Disappearance of Another Christian Girl Off the Streets of Egypt
And yet again, the only ones to be punished are the Copts themselves.
By Raymond Ibrahim
Raymond Ibrahim is a Shillman Fellow at the David Horowitz Freedom Center.
Yet another young, Coptic Christian girl recently “disappeared” off the streets of Egypt, and yet again the only ones to be punished were the Copts themselves.
On Dec. 2, Marna Barsoum ‘Aziz, aged about 15, disappeared on her way to a private tutoring lesson. Immediately her family contacted and pled with police to find and retrieve her. When two days passed, with the police displaying nothing but apathy, on Dec. 4, the Copts of al-‘Amoudain village in al-Minya, where the girl hails from, gathered together to stage a protest against both the disappearance of yet another Christian girl, and the police’s lack of concern. They held signs and chanted “Marna must be returned to us” and “We want our daughter back.”
To this, police were quick and zealous to respond; they descended on the village, and, according to eyewitnesses from the girl’s family, “in order to disperse the protest, police opened fire on us with tear gas,” which prompted “loud screams from the women and a state of panic in the village.” Police further arrested and hauled off 22 Coptic protesters during the clash. They were duly accused of “causing sectarian strife” and “illegal resistance of public authorities.”

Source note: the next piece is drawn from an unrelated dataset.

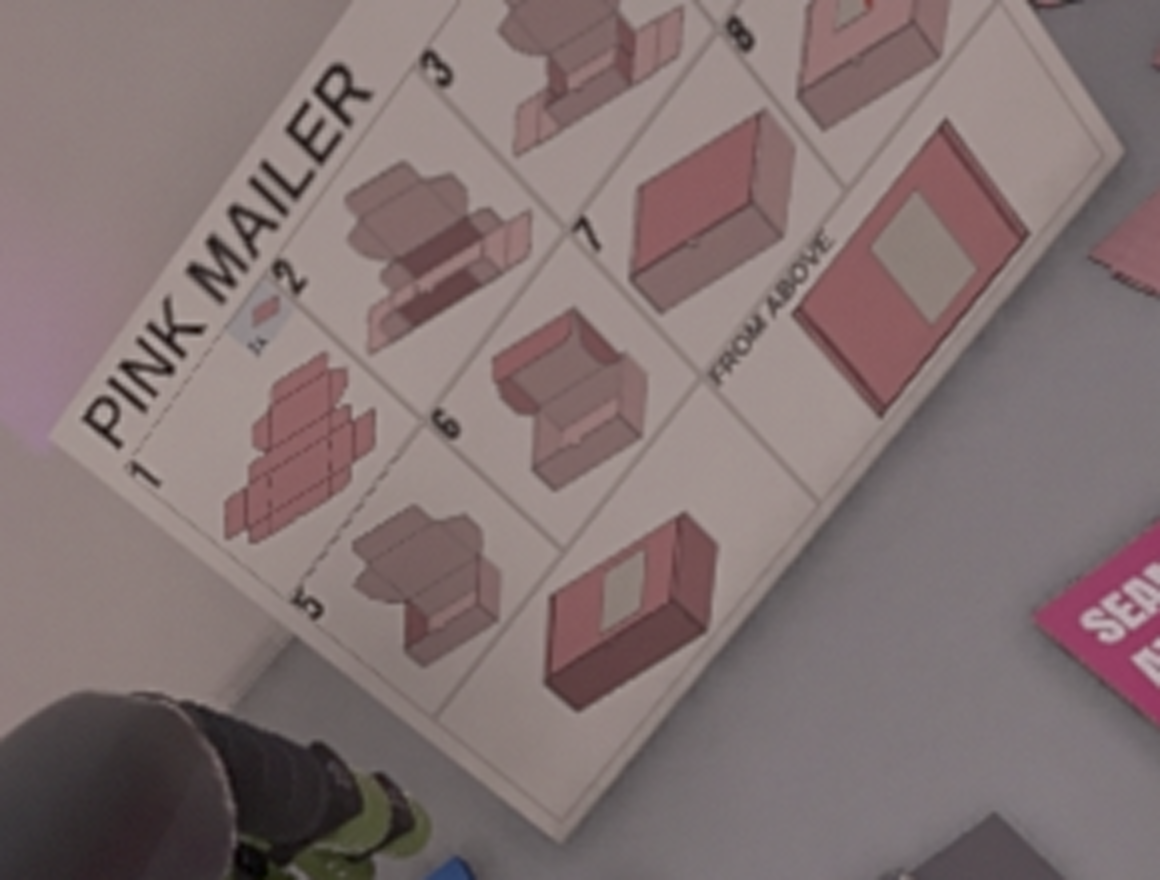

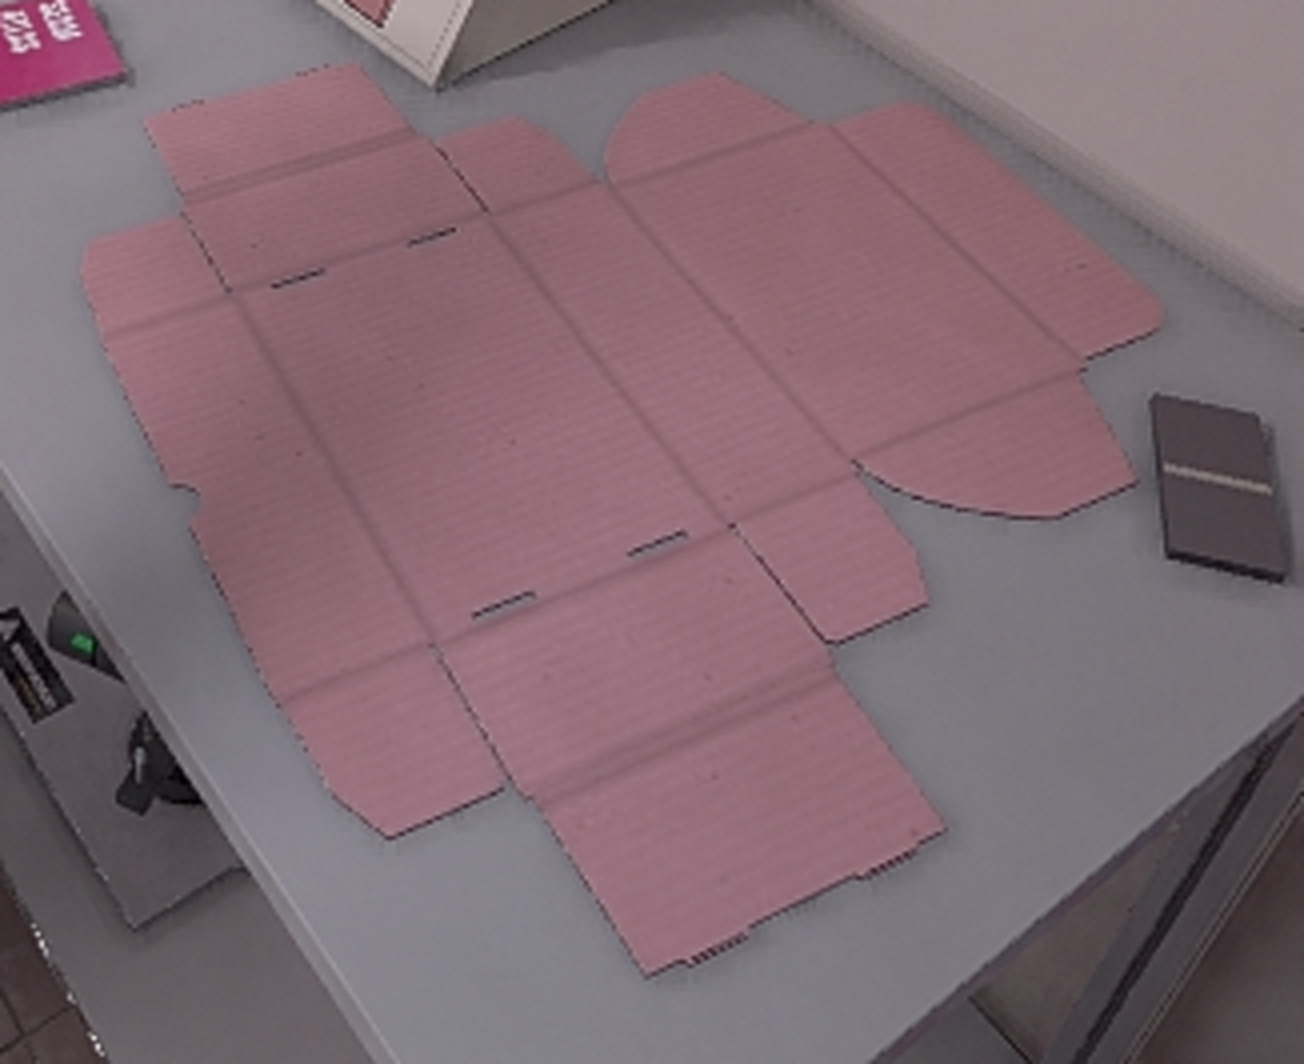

Even so, “We demand our rights in returning our daughter,” responded a family representative and protest participant, and “in peacefully gathering to demand a revelation of the girl’s fate.” Due to such incessant calls for police to act, days later Marna was returned to her family.
A happy though also rare ending. Over the years, Coptic Christian girls have been and increasingly continue to be abducted, sexually abused, and forced to convert to Islam and marry their kidnappers—and the majority of them are never seen again. Moreover, in the few cases that they, like Marna, are recovered, no legal action is, per precedent, ever taken against the abductors, even though Egyptian law is extremely harsh in such matters (up to 25 years imprisonment for abducting a minor female). But such is the reality of Egypt’s “justice” system when it comes to the non-Muslim Copts.
It’s also worth mentioning that, as of this date, there’s been no word of the fate of the 22 imprisoned Christian protesters—many of whom were from Marna’s family.
This entire phenomenon and process is well discussed in a report by Coptic Solidary (CS). Fifteen-pages long and titled “‘Jihad of the Womb’: Trafficking of Coptic Women & Girls in Egypt,” it documents “the widespread practice of abduction and trafficking” of Coptic girls. According to the report:
The capture and disappearance of Coptic women and minor girls is a bane of the Coptic community in Egypt, yet little has been done to address this scourge by the Egyptian or foreign governments, NGOs, or international bodies. According to a priest in the Minya Governorate, at least 15 girls go missing every year in his area alone. His own daughter was nearly kidnapped had he not been able to intervene in time…. The rampant trafficking of Coptic women and girls is a direct violation of their most basic rights to safety, freedom of movement, and freedom of conscience and belief. The crimes committed against these women must be urgently addressed by the Egyptian government, ending impunity for kidnappers, their accomplices, and police who refuse to perform their duties. Women who disappear and are never recovered must live an unimaginable nightmare. The large majority of these women are never reunited with their families or friends because police response in Egypt is dismissive and corrupt. There are countless families who report that police have either been complicit in the kidnapping or at the very least bribed into silence. If there is any hope for Coptic women in Egypt to have a merely ‘primitive’ level of equality, these incidents of trafficking must cease, and the perpetrators must be held accountable by the judiciary.
Since the publication of that CS report in September 2020, matters have only gotten worse. In the words of the World Watch List 2021, “In Egypt, kidnappings and forced marriages of Christian women and girls to their Muslim abductors has reached record levels.”